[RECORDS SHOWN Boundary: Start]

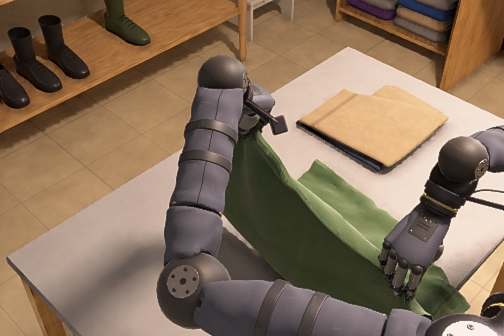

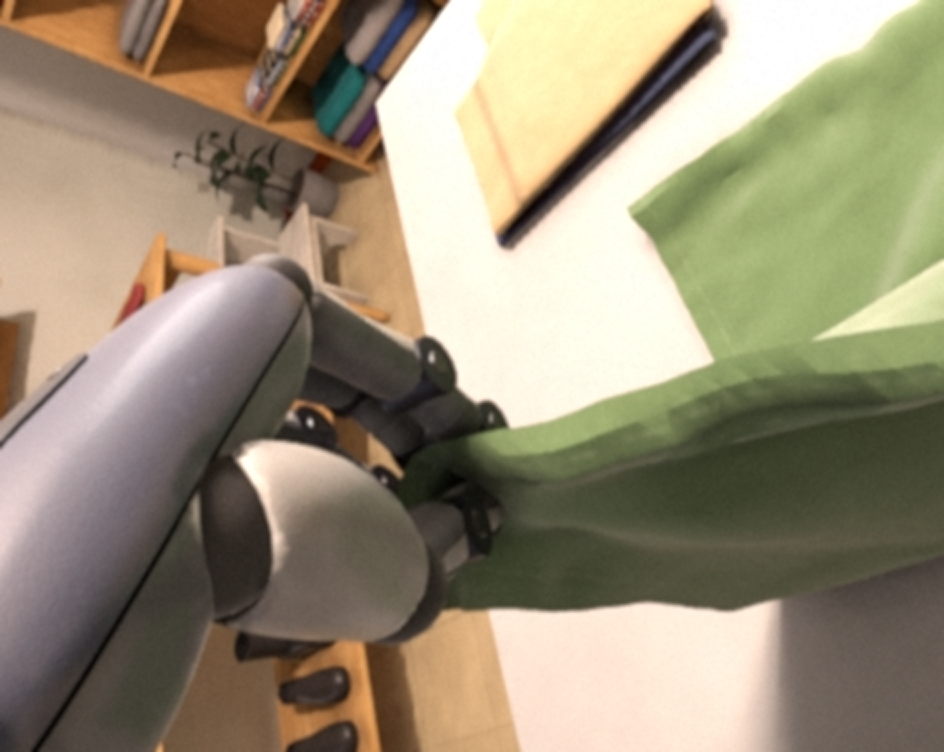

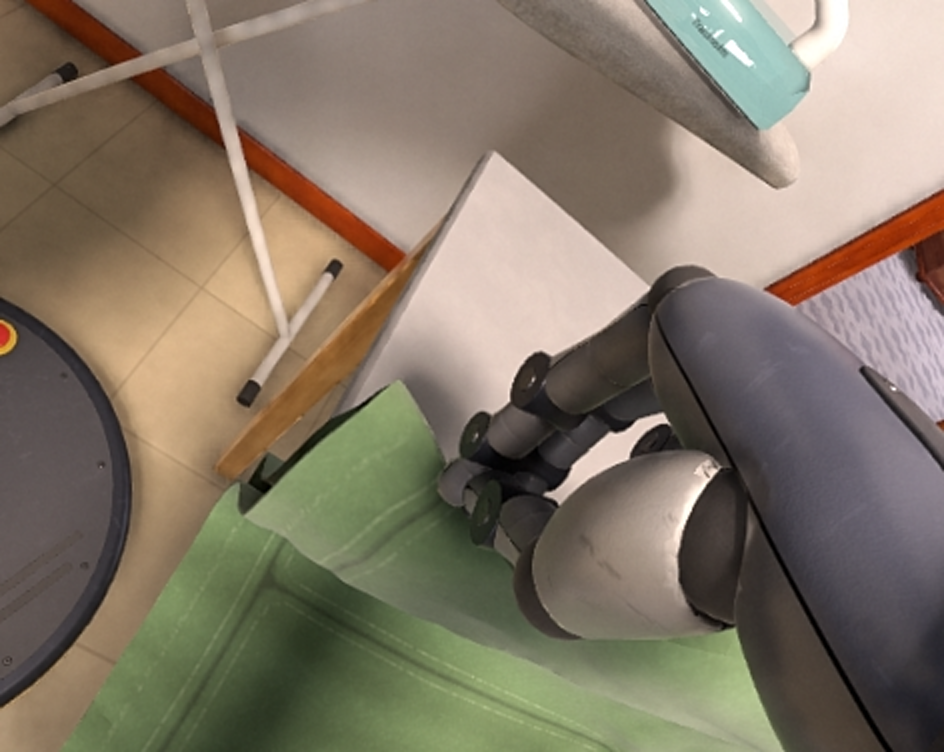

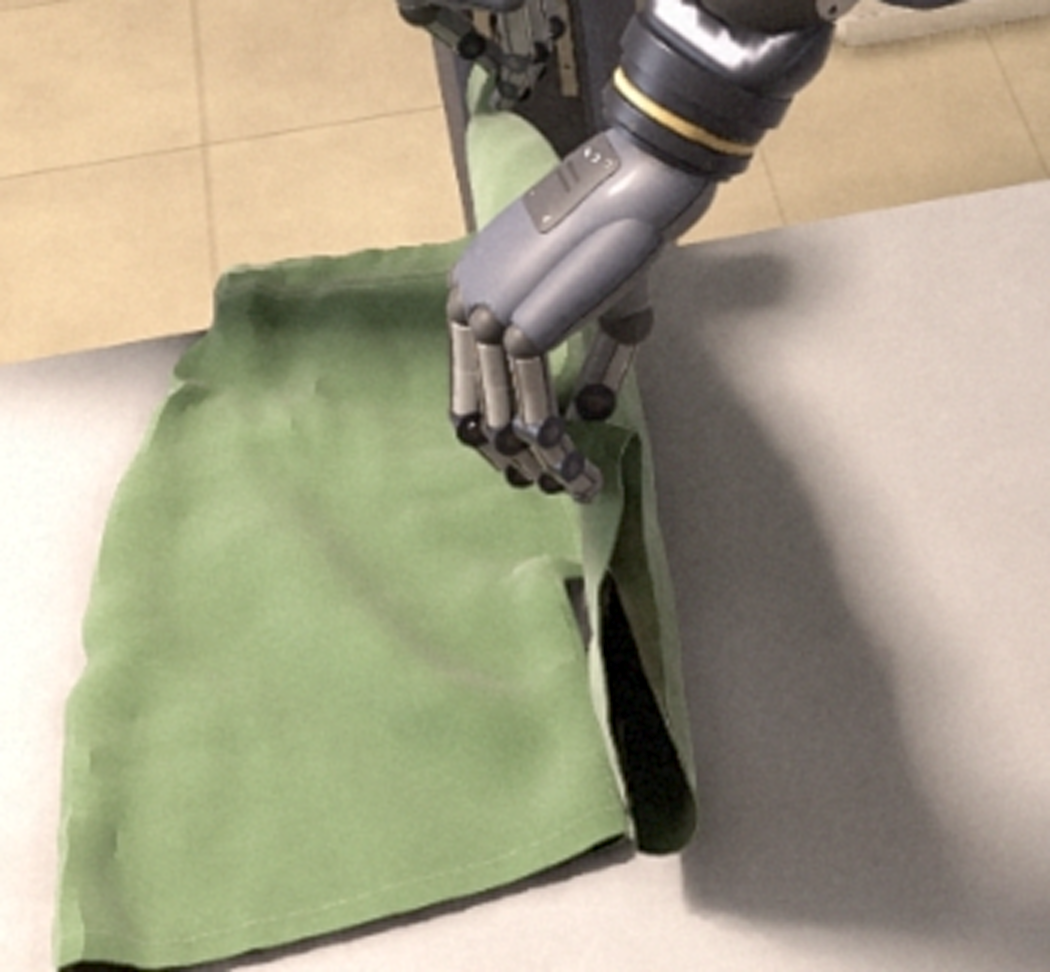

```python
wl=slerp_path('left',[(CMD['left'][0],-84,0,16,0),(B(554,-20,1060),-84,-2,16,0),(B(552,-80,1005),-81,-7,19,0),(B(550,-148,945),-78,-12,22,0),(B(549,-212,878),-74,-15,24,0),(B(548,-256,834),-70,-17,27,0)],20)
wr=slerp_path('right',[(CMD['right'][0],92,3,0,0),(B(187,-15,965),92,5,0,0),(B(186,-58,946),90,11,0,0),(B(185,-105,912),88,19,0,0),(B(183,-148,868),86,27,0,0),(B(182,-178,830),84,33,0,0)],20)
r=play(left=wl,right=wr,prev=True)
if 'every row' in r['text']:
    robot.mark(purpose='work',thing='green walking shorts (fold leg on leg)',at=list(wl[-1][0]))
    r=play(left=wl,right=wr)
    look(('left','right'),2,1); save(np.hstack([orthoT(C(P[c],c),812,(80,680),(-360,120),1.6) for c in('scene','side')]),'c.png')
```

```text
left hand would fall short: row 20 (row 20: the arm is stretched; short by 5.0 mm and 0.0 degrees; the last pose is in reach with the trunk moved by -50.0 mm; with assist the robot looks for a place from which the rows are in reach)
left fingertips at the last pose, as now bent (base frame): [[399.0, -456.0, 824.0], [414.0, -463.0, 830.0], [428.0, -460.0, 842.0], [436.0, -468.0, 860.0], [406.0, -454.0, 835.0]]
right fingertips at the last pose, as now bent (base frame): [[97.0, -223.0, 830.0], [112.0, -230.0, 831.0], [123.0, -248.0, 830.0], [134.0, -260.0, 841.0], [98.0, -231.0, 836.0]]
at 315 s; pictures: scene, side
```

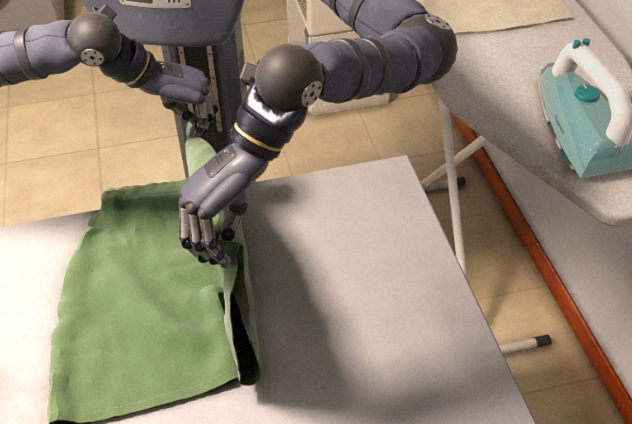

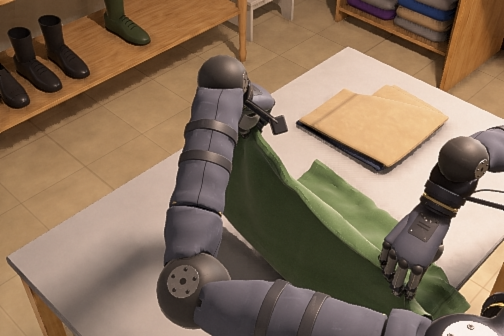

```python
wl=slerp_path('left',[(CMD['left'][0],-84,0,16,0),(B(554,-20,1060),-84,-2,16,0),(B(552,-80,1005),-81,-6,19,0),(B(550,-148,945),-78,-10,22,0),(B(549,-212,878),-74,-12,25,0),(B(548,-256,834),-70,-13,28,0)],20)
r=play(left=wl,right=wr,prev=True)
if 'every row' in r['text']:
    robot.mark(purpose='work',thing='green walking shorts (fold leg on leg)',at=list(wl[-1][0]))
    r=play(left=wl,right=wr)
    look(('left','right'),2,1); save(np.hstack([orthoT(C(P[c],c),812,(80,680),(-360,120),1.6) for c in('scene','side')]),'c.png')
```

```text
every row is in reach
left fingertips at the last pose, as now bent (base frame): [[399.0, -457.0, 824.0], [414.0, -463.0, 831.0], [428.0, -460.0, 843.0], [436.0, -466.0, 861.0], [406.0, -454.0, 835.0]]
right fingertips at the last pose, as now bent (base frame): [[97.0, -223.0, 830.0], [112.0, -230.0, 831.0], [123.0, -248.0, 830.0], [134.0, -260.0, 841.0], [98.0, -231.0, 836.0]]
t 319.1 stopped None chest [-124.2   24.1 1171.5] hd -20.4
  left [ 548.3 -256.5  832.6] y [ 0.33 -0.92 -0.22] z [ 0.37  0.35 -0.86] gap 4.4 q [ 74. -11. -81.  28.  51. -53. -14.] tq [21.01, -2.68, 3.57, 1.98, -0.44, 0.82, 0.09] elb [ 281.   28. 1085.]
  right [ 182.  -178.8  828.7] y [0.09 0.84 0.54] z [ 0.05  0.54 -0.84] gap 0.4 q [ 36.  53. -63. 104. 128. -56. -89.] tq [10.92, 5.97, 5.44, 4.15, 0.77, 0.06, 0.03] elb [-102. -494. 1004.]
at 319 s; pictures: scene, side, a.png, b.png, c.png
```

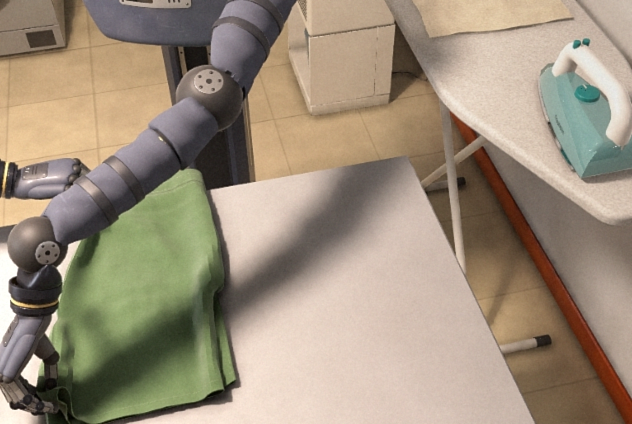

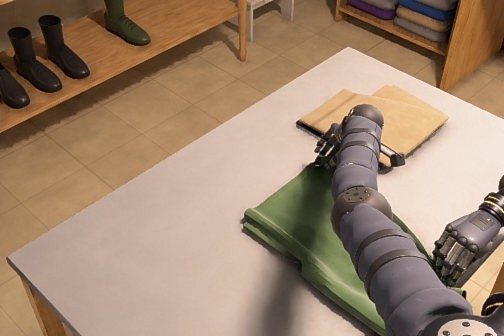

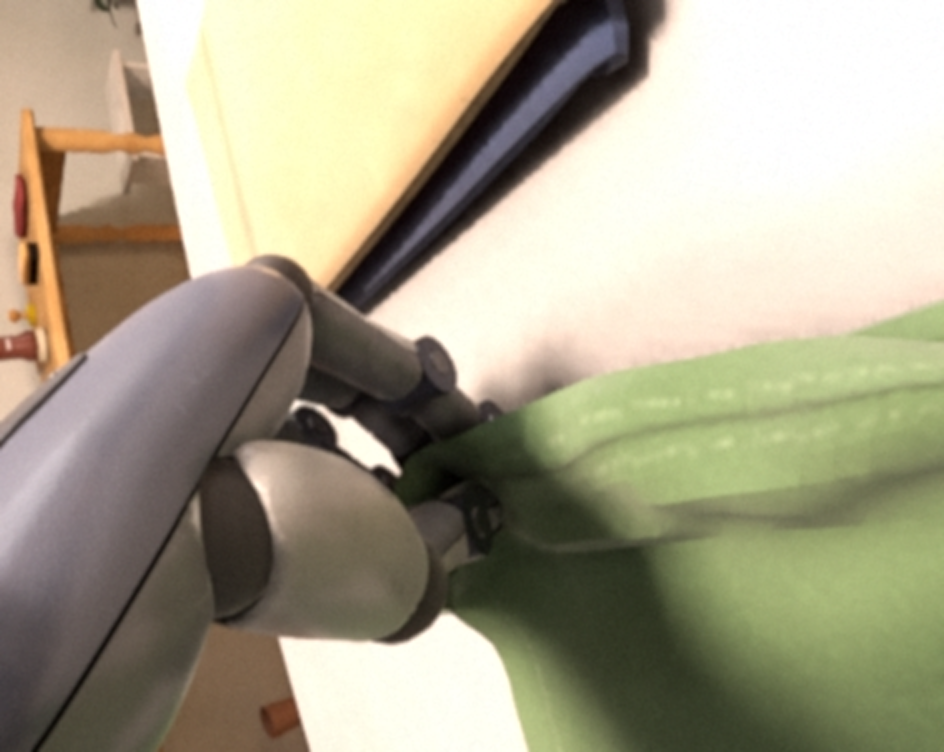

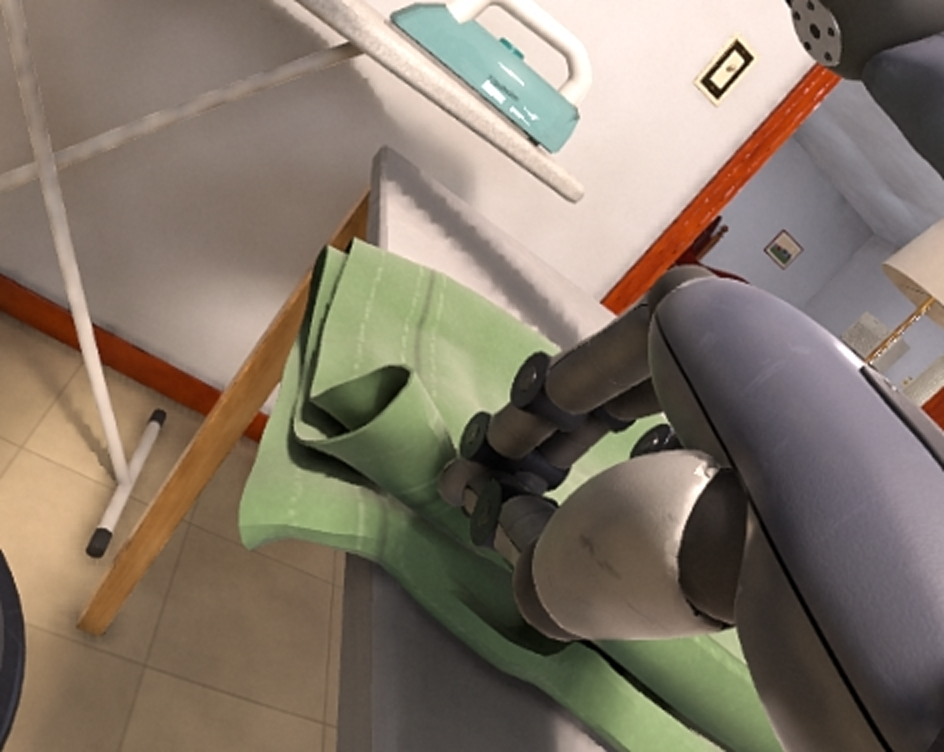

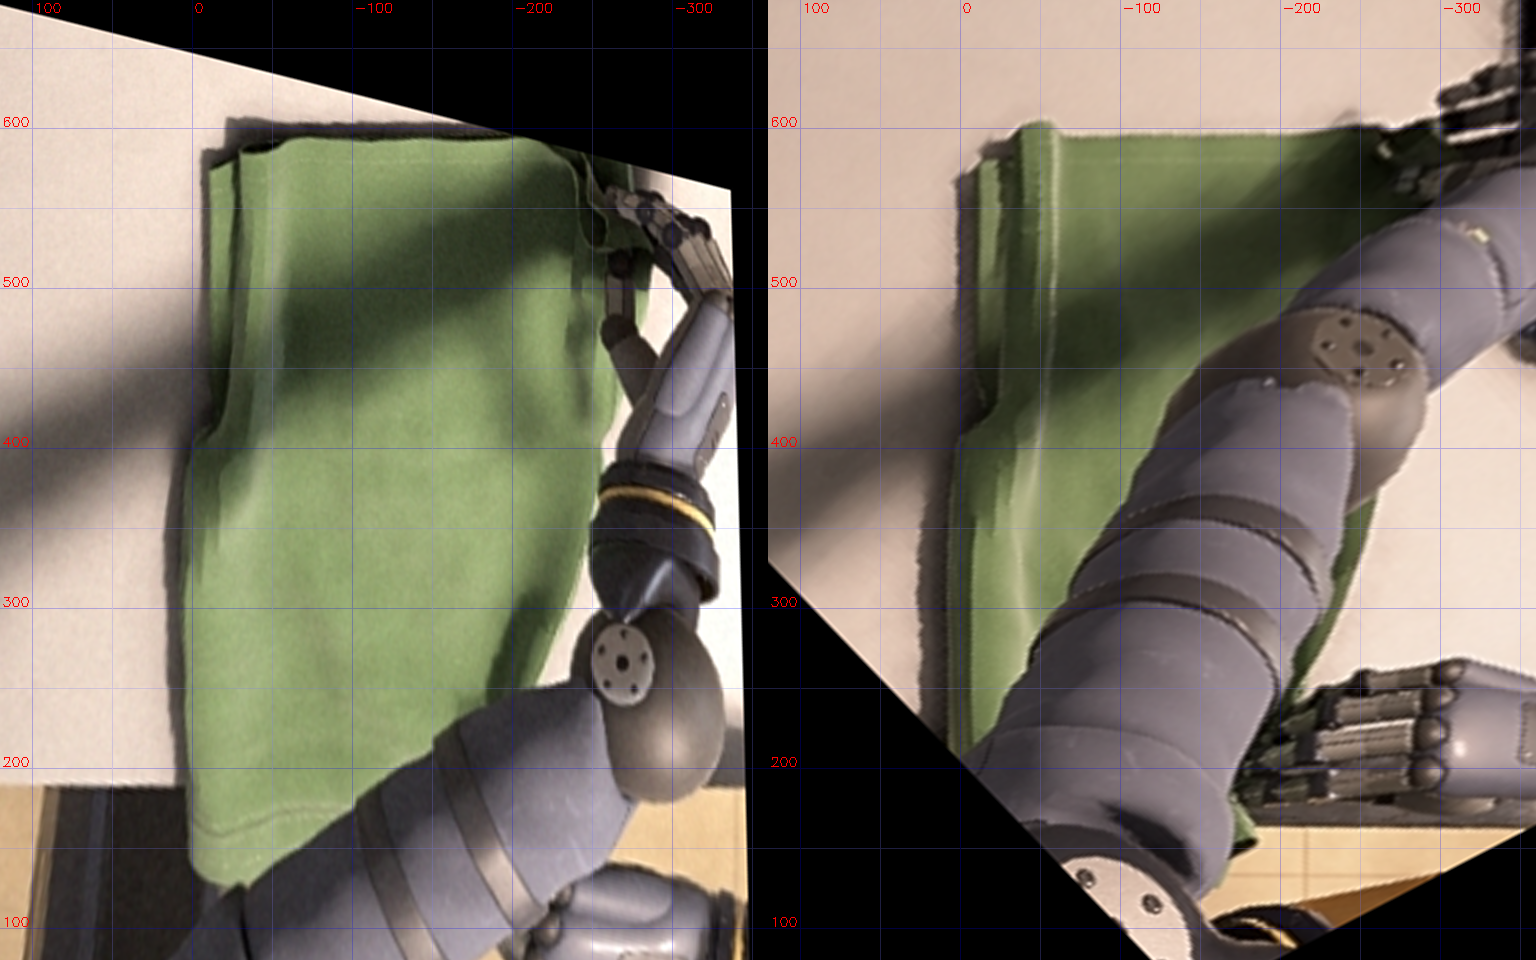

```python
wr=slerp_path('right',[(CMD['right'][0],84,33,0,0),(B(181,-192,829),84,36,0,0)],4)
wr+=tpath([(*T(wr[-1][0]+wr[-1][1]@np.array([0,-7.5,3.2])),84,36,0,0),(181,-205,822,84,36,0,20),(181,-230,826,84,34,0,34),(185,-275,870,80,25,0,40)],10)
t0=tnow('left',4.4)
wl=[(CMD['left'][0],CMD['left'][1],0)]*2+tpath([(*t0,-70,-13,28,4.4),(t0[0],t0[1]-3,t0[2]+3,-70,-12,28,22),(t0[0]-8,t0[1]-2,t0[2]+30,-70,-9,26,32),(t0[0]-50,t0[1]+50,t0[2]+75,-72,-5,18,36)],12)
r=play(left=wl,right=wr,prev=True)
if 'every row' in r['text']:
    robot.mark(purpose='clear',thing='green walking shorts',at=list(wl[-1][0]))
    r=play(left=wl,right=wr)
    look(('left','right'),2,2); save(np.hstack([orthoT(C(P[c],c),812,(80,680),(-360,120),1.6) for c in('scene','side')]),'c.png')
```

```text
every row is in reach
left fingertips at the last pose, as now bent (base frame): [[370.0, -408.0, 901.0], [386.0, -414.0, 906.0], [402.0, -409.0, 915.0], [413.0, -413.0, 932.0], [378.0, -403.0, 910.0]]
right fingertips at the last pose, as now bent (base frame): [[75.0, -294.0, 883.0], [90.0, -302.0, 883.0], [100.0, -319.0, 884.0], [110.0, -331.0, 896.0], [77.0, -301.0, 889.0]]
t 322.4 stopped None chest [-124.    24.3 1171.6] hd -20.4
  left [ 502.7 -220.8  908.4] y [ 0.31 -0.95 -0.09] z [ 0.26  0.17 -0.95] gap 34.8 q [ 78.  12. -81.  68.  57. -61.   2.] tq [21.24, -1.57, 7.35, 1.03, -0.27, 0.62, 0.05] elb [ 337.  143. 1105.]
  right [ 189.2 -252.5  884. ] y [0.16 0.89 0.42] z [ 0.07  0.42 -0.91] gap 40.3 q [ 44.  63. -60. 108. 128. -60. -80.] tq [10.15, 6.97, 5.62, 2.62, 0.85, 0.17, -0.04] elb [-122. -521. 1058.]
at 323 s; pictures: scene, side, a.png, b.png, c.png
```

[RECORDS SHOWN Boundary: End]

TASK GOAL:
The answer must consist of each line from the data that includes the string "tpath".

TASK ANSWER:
wr+=tpath([(*T(wr[-1][0]+wr[-1][1]@np.array([0,-7.5,3.2])),84,36,0,0),(181,-205,822,84,36,0,20),(181,-230,826,84,34,0,34),(185,-275,870,80,25,0,40)],10)
wl=[(CMD['left'][0],CMD['left'][1],0)]*2+tpath([(*t0,-70,-13,28,4.4),(t0[0],t0[1]-3,t0[2]+3,-70,-12,28,22),(t0[0]-8,t0[1]-2,t0[2]+30,-70,-9,26,32),(t0[0]-50,t0[1]+50,t0[2]+75,-72,-5,18,36)],12)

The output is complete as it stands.